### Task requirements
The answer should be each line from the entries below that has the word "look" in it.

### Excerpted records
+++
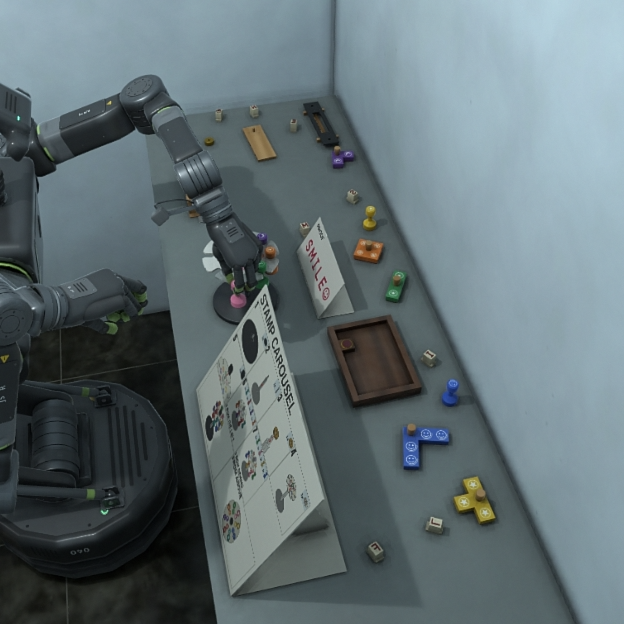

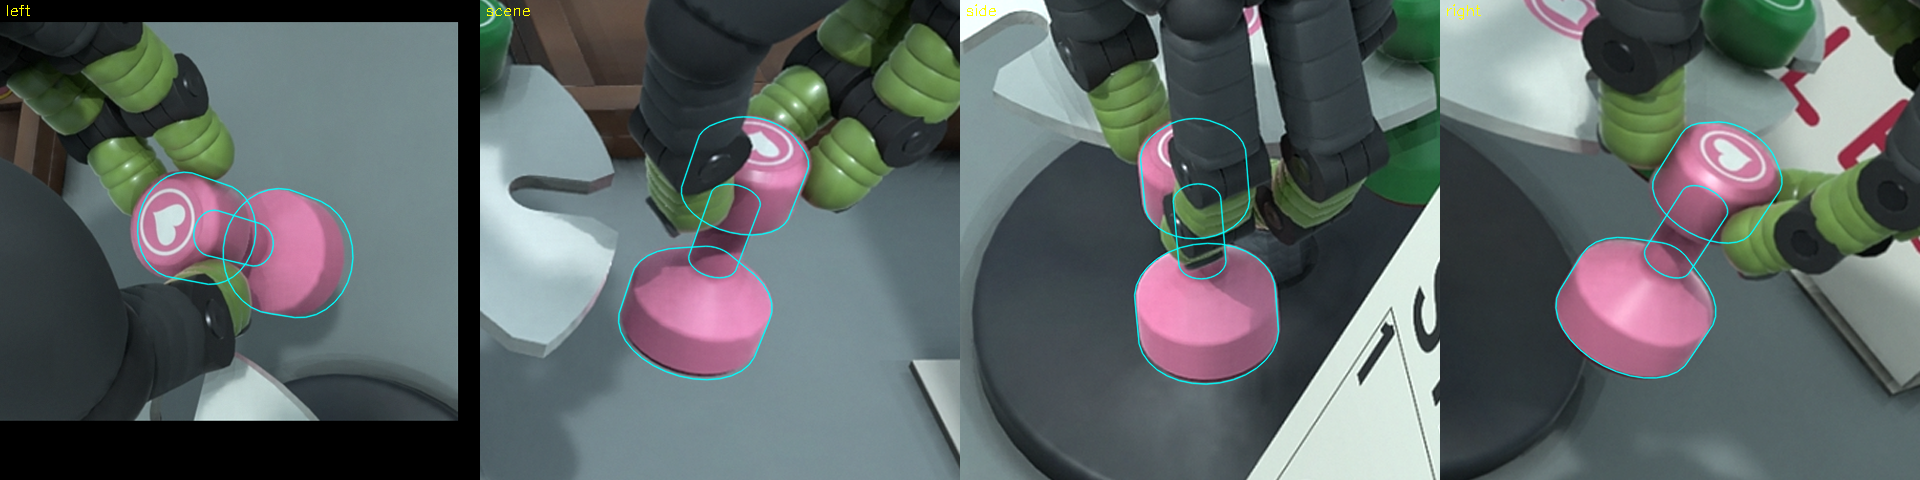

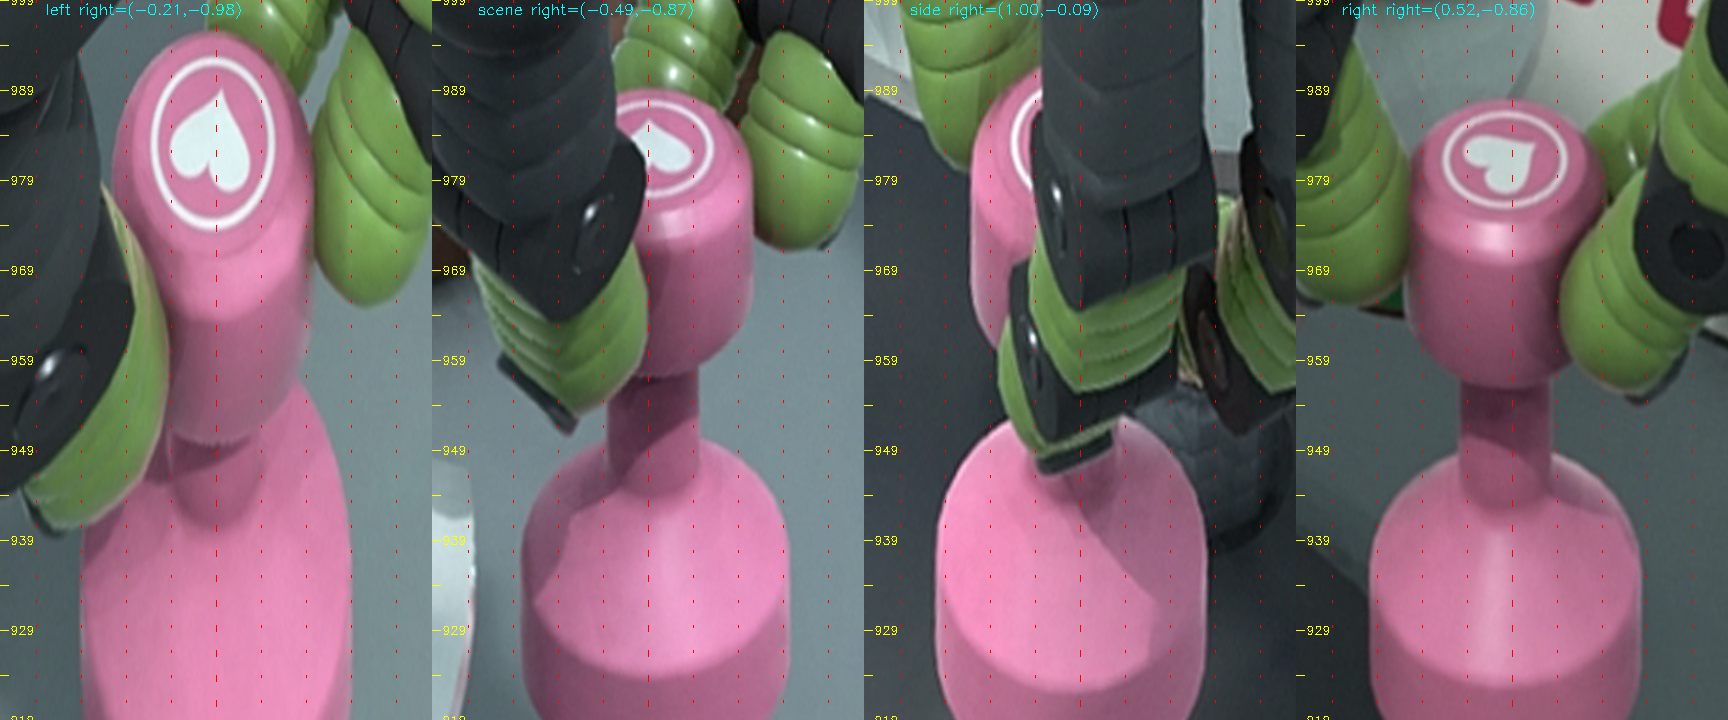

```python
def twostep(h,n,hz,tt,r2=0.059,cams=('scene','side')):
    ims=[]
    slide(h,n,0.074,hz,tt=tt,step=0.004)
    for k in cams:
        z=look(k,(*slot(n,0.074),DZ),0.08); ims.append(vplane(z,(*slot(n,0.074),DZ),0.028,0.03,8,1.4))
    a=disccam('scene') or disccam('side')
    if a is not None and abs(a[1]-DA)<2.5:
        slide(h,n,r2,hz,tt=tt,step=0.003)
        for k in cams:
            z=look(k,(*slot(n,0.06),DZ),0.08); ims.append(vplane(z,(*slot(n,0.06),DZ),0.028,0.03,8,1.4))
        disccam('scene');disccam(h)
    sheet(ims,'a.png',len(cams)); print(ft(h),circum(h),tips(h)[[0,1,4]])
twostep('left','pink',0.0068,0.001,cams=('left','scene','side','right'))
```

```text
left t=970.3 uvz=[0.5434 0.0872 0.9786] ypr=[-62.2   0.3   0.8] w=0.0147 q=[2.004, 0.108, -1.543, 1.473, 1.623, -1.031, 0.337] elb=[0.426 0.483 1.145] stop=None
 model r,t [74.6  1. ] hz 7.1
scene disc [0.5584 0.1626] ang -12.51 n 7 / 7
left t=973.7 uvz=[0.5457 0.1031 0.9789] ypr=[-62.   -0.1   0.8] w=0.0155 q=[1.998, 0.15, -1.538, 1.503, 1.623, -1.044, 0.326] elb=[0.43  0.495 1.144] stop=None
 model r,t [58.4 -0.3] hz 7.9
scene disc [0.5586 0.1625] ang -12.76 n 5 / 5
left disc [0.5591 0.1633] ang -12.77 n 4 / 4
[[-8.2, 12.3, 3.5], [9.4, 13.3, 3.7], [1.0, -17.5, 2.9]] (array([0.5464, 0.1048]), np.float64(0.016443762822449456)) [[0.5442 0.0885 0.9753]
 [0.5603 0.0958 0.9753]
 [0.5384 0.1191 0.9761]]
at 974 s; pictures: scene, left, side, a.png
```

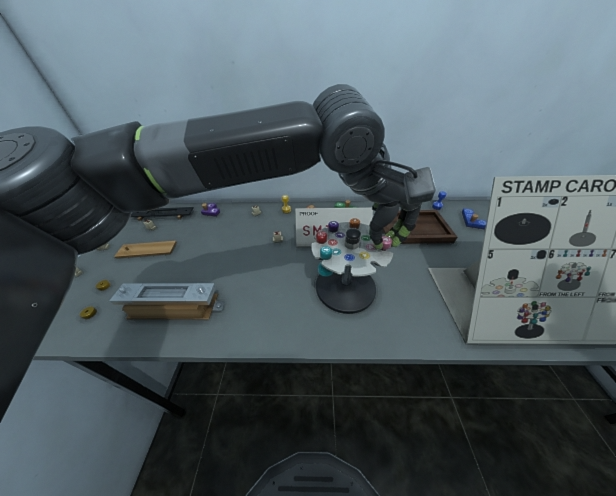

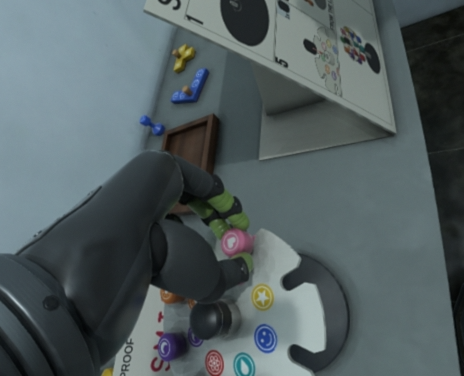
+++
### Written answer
        z=look(k,(*slot(n,0.074),DZ),0.08); ims.append(vplane(z,(*slot(n,0.074),DZ),0.028,0.03,8,1.4))
            z=look(k,(*slot(n,0.06),DZ),0.08); ims.append(vplane(z,(*slot(n,0.06),DZ),0.028,0.03,8,1.4))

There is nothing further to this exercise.